El episodio me resultó inmediatamente reconocible, porque lo había inventado yo. En el guión para una película que no se hizo –pero que algún día, si puedo, me voy a dar el gusto de hacer– había escrito esa misma escena, idéntica: la única nena que se niega a aplaudir en ese momento de Peter Pan. Bueno, parecía que no era la única; a esta mujer le había pasado exactamente lo mismo. El libro era caro, pero lo compré igual.

Temiendo encontrarme con la encarnación adulta de un personaje que hasta ese momento creía haber imaginado, archivé el libro sin leerlo y no lo volví a agarrar hasta el año siguiente, desesperado por un antídoto después de ver Finding Neverland, la película de Marc Forster sobre el autor de Peter Pan. Hay muchos motivos para odiar esa película, pero yo elegí el mismo de Purkiss y mi personaje infantil: me resistía a ser extorsionado. Finding Neverland conduce a una moraleja vacía, del estilo “cree en ti mismo”. Y ni siquiera: es “creé” a secas, “creer te hace bien”. Pocas cosas me irritan más que el llamado a enaltecer una acción en abstracto: creer, luchar, sacrificarse. Lo que no sé bien es por qué. Puedo encontrar razones en contra, pero no una que explique la reacción visceral que me produce.

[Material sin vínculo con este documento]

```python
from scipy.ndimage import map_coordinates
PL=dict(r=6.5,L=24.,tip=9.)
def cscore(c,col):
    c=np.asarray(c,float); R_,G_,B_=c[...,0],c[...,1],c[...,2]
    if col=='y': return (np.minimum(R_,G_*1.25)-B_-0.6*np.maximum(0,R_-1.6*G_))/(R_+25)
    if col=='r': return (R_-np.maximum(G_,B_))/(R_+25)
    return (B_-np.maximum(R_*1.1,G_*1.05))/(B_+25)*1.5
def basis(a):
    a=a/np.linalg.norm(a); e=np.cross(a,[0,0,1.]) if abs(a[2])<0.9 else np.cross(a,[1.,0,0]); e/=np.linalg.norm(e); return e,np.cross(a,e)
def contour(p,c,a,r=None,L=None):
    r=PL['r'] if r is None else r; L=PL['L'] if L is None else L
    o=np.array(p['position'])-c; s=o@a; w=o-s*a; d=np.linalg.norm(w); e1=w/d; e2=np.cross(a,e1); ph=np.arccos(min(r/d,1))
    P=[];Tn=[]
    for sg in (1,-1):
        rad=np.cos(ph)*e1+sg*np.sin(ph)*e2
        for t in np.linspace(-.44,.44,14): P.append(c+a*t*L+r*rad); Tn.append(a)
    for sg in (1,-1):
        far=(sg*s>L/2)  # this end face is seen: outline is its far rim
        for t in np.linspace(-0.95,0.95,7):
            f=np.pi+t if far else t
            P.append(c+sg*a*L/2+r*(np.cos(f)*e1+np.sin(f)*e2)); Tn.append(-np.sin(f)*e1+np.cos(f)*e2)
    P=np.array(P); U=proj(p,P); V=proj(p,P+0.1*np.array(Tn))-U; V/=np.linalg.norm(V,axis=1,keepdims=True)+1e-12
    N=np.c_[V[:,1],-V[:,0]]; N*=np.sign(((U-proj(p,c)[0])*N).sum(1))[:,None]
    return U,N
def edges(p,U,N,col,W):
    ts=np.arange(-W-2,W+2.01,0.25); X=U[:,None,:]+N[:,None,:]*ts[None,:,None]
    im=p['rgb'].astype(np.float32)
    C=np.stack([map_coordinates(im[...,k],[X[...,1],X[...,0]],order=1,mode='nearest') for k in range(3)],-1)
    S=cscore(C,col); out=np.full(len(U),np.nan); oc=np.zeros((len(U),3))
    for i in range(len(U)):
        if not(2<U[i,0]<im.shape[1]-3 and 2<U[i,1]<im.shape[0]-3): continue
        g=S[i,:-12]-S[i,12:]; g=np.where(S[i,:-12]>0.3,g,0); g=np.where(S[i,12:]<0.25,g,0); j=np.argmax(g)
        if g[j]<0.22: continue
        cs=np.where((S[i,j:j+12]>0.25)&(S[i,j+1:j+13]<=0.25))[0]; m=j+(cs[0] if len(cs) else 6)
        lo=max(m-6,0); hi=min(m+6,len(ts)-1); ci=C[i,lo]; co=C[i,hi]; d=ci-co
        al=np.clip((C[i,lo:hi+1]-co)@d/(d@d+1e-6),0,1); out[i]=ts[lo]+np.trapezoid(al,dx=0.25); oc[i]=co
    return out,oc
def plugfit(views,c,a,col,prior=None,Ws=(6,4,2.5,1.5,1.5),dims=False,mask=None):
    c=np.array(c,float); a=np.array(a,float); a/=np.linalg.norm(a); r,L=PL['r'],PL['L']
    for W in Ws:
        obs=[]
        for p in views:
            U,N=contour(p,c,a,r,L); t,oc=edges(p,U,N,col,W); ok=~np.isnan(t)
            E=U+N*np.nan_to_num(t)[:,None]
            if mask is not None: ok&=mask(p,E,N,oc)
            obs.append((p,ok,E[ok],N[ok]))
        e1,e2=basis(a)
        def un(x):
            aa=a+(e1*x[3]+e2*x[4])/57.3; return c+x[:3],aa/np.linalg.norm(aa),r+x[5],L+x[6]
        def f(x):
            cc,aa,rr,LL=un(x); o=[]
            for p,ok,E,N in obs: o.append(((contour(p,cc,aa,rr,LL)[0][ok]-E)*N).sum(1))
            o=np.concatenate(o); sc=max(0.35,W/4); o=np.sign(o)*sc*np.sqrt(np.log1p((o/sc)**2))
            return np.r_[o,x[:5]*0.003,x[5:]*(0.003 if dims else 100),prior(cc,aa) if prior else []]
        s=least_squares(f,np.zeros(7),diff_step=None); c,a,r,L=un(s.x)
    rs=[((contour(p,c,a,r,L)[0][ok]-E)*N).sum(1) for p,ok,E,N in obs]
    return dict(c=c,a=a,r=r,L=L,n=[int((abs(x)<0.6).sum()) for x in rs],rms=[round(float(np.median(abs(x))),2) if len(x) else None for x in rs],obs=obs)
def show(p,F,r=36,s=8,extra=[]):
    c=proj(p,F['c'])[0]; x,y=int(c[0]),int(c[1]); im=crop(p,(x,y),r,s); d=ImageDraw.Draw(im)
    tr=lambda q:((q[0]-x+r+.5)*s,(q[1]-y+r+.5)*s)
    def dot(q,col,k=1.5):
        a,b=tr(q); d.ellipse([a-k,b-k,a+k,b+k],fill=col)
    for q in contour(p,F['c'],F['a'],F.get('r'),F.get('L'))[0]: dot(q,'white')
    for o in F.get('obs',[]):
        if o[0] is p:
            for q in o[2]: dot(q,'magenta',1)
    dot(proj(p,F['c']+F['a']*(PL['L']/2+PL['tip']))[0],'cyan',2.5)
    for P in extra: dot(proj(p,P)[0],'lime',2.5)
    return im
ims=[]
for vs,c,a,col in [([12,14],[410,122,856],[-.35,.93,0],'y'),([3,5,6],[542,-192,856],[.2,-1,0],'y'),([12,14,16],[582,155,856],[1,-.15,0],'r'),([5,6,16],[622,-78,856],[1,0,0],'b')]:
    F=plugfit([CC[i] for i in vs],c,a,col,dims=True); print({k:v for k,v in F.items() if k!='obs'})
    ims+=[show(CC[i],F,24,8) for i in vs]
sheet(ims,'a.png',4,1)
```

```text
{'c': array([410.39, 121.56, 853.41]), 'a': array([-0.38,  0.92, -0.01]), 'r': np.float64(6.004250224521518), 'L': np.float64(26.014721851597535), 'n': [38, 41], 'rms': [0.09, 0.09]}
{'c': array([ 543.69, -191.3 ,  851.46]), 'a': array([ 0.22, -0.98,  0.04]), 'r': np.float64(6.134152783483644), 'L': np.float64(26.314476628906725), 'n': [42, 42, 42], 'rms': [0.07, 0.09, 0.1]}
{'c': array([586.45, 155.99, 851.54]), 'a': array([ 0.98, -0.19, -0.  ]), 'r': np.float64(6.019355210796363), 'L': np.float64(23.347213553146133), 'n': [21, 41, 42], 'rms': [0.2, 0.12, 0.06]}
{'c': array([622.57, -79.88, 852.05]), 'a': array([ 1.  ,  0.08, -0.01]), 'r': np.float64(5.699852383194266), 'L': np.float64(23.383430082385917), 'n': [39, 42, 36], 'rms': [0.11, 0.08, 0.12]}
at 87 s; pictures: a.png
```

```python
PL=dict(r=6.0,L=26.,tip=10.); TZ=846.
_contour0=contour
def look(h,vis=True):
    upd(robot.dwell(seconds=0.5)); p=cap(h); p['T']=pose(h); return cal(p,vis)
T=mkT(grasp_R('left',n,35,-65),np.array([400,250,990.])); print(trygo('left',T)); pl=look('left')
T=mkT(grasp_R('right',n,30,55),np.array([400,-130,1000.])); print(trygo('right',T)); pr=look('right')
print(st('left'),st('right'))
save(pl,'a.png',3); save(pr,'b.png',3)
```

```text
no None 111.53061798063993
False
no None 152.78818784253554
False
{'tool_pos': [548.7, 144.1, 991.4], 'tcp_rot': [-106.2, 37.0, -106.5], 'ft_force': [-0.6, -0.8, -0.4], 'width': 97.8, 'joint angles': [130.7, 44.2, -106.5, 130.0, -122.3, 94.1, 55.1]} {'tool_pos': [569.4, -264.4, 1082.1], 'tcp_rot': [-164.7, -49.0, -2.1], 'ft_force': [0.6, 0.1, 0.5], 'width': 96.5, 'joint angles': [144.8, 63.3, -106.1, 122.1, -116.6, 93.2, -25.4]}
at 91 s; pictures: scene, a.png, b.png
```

Diez años más tarde, recuerdo esas semanas en París como el último momento en el que fui libre, aunque mi vida fuera un desastre. El menú era infinito. Podía pensar y escribir sobre cualquier cosa, algo que hoy el segmento argentino de mi mente no puede hacer, porque está demasiado ocupado negándose a aplaudir. Quisiera volver a ese punto y empezar de nuevo.

El libro de Purkiss me deparó dos sorpresas más. Me decepcionó, primero: resultó ser una monografía sobre hadas y problemas de género, esas pelotudeces. Pero en su tapa encontré algo notable: una ilustración barroca de criaturas misteriosas que no había visto nunca pero que también conocía desde muy chico. Se llama The Fairy Feller’s Master Stroke, y va a ser el punto de partida para investigar qué nos pasó a nosotros durante estos diez años –por qué los desperdiciamos discutiendo sobre cuestiones que no nos merecen, con gente que mucho menos–, con la esperanza de que eso no nos vuelva a pasar, nunca más, con ninguna otra cosa.
 

*Escritor y cineasta.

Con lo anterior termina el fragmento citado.